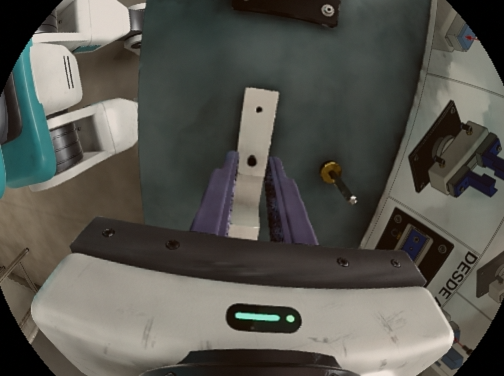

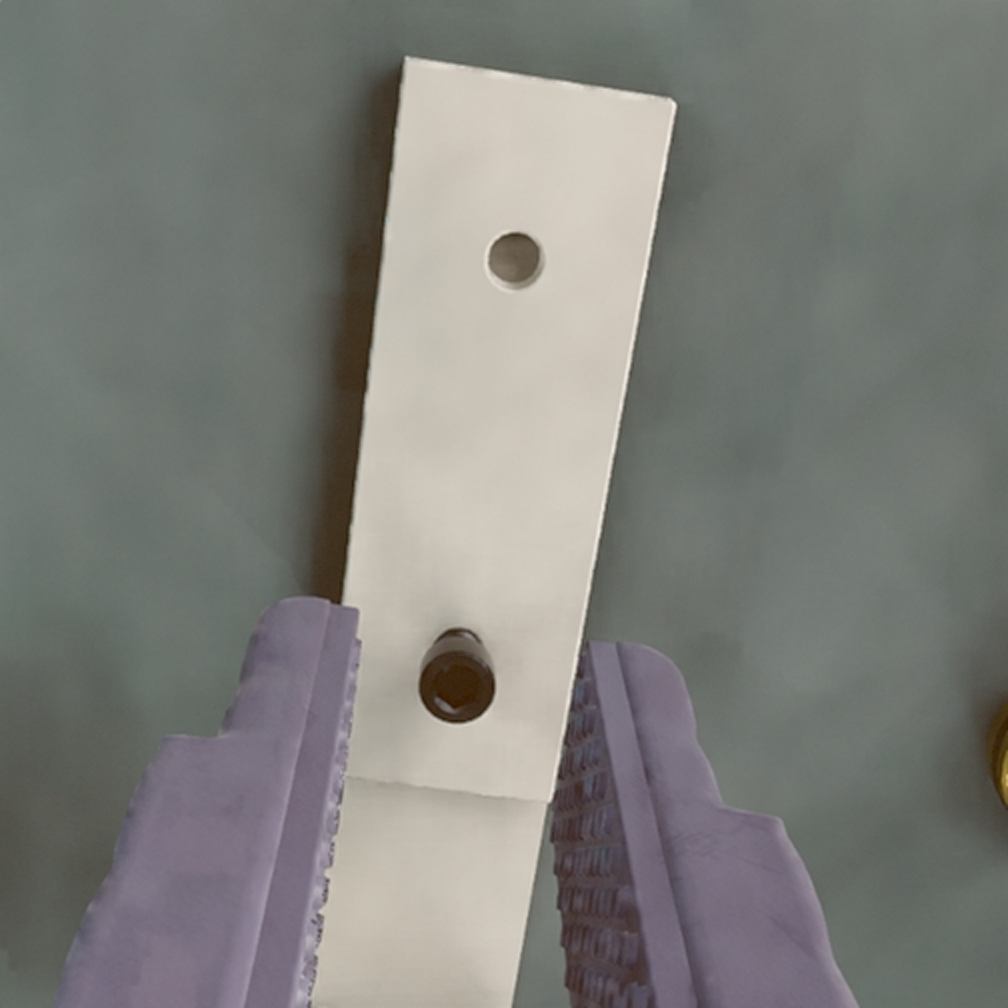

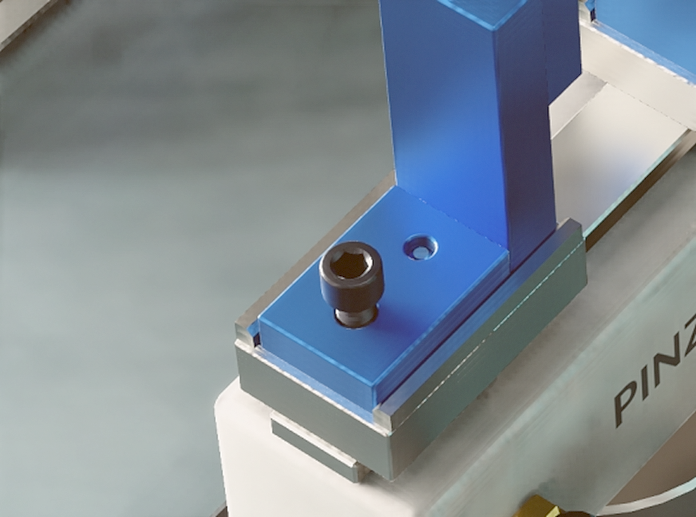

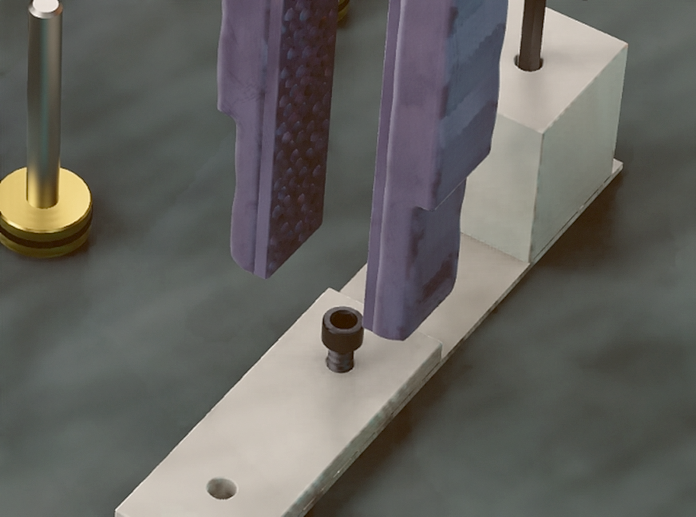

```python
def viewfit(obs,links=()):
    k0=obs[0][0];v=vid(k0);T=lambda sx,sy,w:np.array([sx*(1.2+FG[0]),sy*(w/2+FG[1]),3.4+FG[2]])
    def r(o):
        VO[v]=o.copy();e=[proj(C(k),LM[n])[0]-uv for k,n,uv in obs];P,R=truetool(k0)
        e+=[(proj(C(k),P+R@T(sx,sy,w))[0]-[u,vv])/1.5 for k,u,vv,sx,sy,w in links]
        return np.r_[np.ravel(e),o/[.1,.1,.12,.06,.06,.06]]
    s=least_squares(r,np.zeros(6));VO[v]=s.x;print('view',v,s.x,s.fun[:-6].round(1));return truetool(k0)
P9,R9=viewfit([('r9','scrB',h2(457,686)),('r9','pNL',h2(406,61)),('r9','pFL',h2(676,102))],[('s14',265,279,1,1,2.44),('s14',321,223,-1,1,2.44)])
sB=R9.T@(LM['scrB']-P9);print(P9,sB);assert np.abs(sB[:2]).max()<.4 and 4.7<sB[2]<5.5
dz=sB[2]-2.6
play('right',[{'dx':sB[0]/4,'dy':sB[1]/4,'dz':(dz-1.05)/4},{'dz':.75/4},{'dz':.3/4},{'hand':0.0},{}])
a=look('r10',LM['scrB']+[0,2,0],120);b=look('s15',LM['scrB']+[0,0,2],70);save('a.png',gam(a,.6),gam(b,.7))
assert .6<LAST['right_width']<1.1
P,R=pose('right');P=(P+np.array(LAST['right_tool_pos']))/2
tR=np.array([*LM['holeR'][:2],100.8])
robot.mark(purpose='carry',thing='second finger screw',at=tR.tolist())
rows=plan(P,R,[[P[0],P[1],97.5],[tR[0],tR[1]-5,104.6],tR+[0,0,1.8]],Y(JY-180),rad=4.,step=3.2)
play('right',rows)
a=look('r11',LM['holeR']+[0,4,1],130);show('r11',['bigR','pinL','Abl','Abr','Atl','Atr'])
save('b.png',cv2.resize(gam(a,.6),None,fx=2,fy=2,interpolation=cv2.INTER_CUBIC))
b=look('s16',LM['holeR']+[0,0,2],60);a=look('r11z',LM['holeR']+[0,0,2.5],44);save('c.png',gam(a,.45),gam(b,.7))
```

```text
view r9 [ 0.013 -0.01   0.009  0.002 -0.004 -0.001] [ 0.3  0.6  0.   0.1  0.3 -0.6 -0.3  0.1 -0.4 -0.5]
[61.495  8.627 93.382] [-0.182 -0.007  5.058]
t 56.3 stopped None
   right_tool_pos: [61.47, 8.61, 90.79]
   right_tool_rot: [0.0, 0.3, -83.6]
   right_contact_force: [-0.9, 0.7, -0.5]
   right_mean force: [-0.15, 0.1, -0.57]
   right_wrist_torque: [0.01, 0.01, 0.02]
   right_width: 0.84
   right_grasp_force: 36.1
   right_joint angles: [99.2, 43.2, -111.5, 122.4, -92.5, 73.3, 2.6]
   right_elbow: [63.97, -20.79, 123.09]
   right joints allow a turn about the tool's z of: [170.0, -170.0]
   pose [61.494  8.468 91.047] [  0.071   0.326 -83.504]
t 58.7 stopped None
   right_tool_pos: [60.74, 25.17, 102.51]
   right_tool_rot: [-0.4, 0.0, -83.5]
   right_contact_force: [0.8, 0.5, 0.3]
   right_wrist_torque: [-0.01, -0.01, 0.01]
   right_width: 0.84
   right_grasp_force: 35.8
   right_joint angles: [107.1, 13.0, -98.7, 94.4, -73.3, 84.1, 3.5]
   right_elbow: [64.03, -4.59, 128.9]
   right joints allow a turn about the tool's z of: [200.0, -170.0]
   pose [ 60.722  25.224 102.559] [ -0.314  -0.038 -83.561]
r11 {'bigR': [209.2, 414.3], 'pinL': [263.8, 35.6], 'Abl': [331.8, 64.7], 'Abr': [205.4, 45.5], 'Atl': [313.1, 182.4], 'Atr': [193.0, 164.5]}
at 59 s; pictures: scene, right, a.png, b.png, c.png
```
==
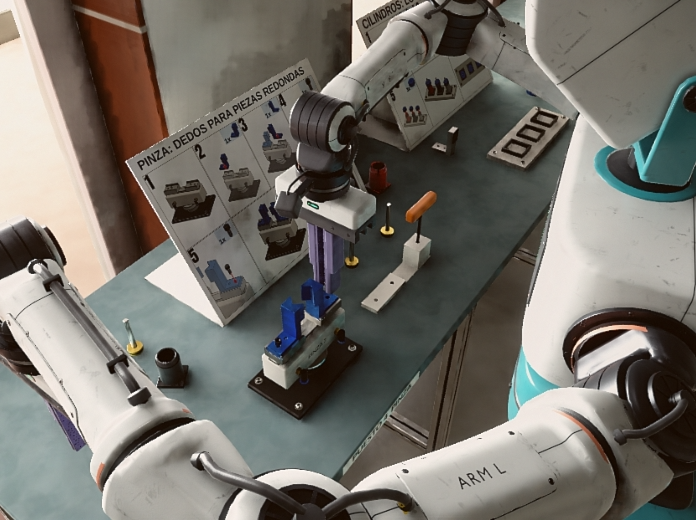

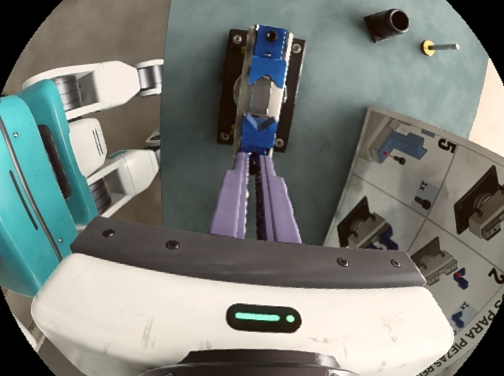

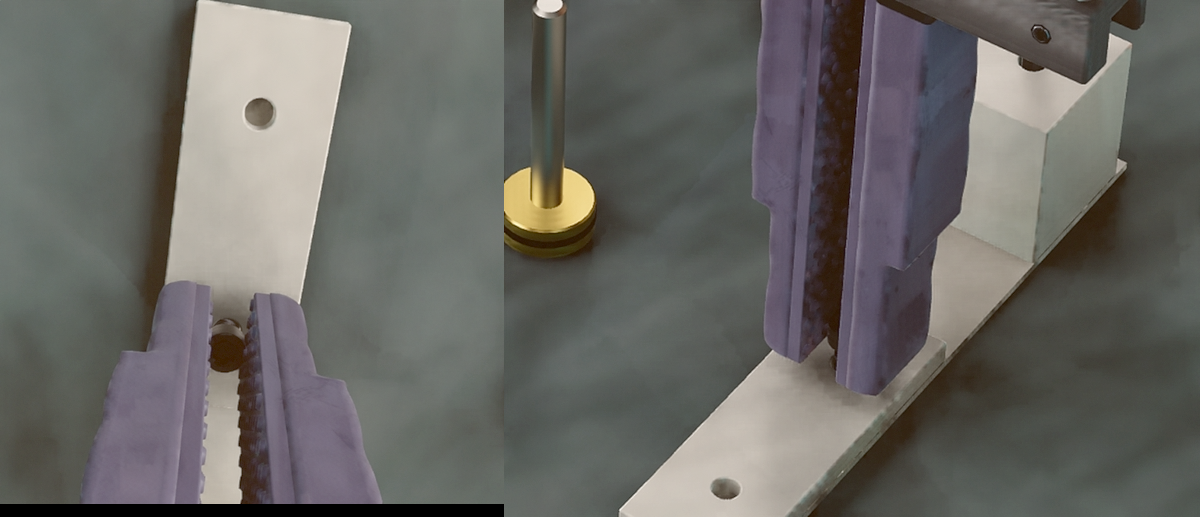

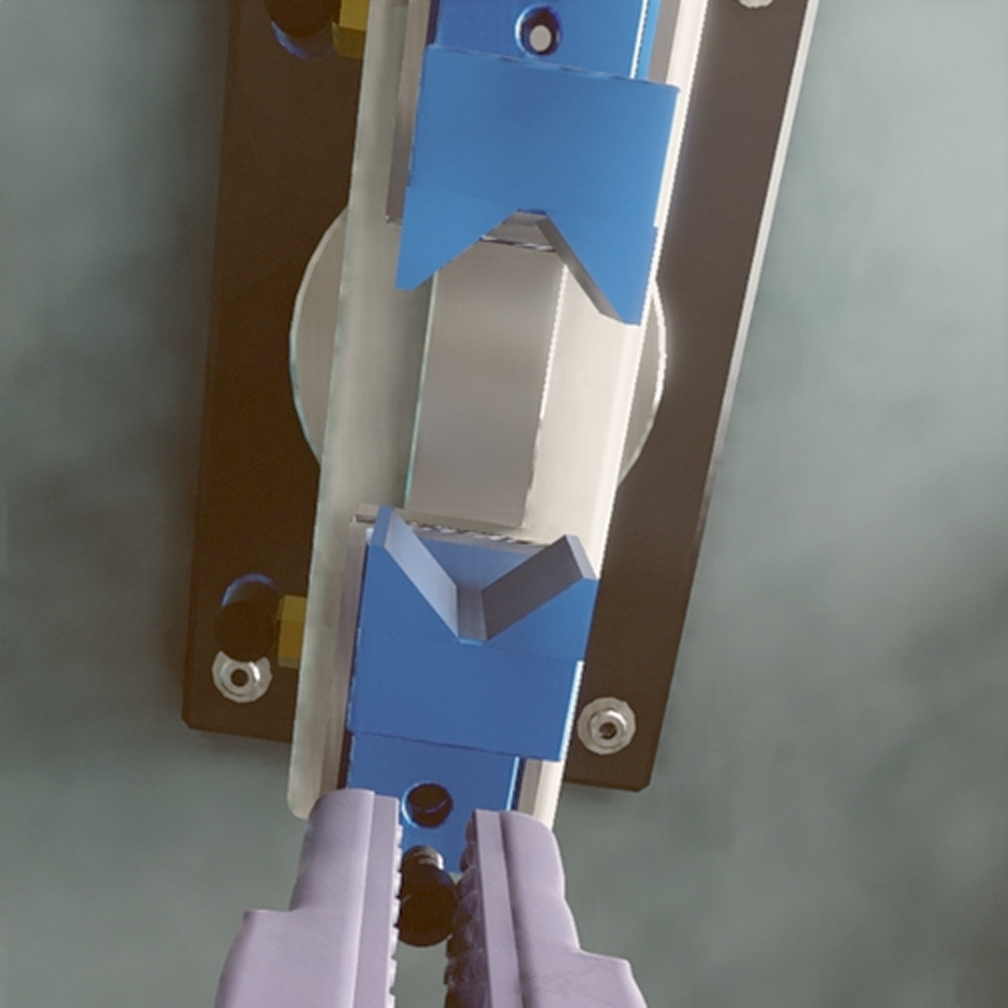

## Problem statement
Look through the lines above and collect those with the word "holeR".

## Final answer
tR=np.array([*LM['holeR'][:2],100.8])
a=look('r11',LM['holeR']+[0,4,1],130);show('r11',['bigR','pinL','Abl','Abr','Atl','Atr'])
b=look('s16',LM['holeR']+[0,0,2],60);a=look('r11z',LM['holeR']+[0,0,2.5],44);save('c.png',gam(a,.45),gam(b,.7))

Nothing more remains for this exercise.